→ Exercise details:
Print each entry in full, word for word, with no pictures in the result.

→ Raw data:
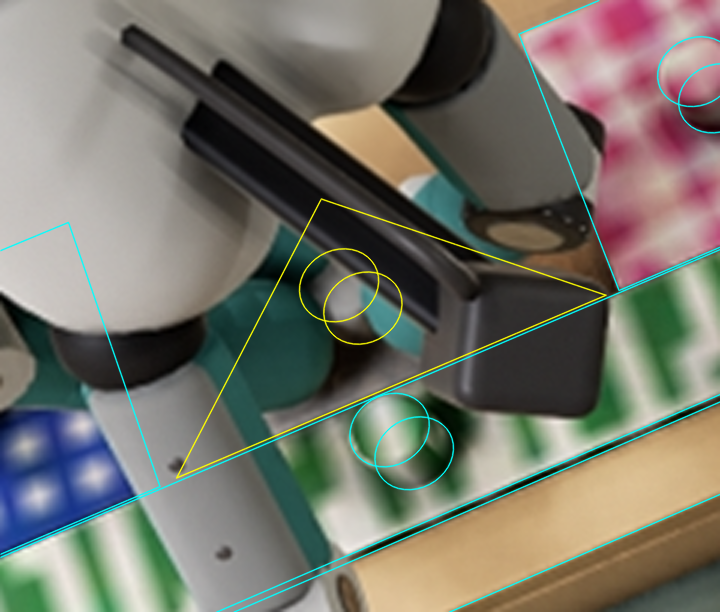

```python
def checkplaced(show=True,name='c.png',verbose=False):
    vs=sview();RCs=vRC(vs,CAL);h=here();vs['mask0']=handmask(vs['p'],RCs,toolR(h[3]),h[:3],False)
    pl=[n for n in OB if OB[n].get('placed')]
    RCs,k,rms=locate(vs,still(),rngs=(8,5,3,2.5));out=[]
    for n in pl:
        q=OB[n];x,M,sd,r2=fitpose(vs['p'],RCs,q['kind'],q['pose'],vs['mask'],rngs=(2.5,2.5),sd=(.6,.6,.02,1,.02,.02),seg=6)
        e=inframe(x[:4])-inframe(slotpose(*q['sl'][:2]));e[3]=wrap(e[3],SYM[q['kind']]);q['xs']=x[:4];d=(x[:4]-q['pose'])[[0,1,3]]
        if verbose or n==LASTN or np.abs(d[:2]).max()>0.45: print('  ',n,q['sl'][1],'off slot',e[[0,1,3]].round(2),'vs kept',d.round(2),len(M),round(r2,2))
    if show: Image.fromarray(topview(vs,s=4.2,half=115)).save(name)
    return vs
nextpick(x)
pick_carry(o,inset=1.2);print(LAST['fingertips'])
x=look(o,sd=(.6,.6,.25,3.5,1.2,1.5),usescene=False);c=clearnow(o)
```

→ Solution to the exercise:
```python
def checkplaced(show=True,name='c.png',verbose=False):
    vs=sview();RCs=vRC(vs,CAL);h=here();vs['mask0']=handmask(vs['p'],RCs,toolR(h[3]),h[:3],False)
    pl=[n for n in OB if OB[n].get('placed')]
    RCs,k,rms=locate(vs,still(),rngs=(8,5,3,2.5));out=[]
    for n in pl:
        q=OB[n];x,M,sd,r2=fitpose(vs['p'],RCs,q['kind'],q['pose'],vs['mask'],rngs=(2.5,2.5),sd=(.6,.6,.02,1,.02,.02),seg=6)
        e=inframe(x[:4])-inframe(slotpose(*q['sl'][:2]));e[3]=wrap(e[3],SYM[q['kind']]);q['xs']=x[:4];d=(x[:4]-q['pose'])[[0,1,3]]
        if verbose or n==LASTN or np.abs(d[:2]).max()>0.45: print('  ',n,q['sl'][1],'off slot',e[[0,1,3]].round(2),'vs kept',d.round(2),len(M),round(r2,2))
    if show: Image.fromarray(topview(vs,s=4.2,half=115)).save(name)
    return vs
nextpick(x)
pick_carry(o,inset=1.2);print(LAST['fingertips'])
x=look(o,sd=(.6,.6,.25,3.5,1.2,1.5),usescene=False);c=clearnow(o)
```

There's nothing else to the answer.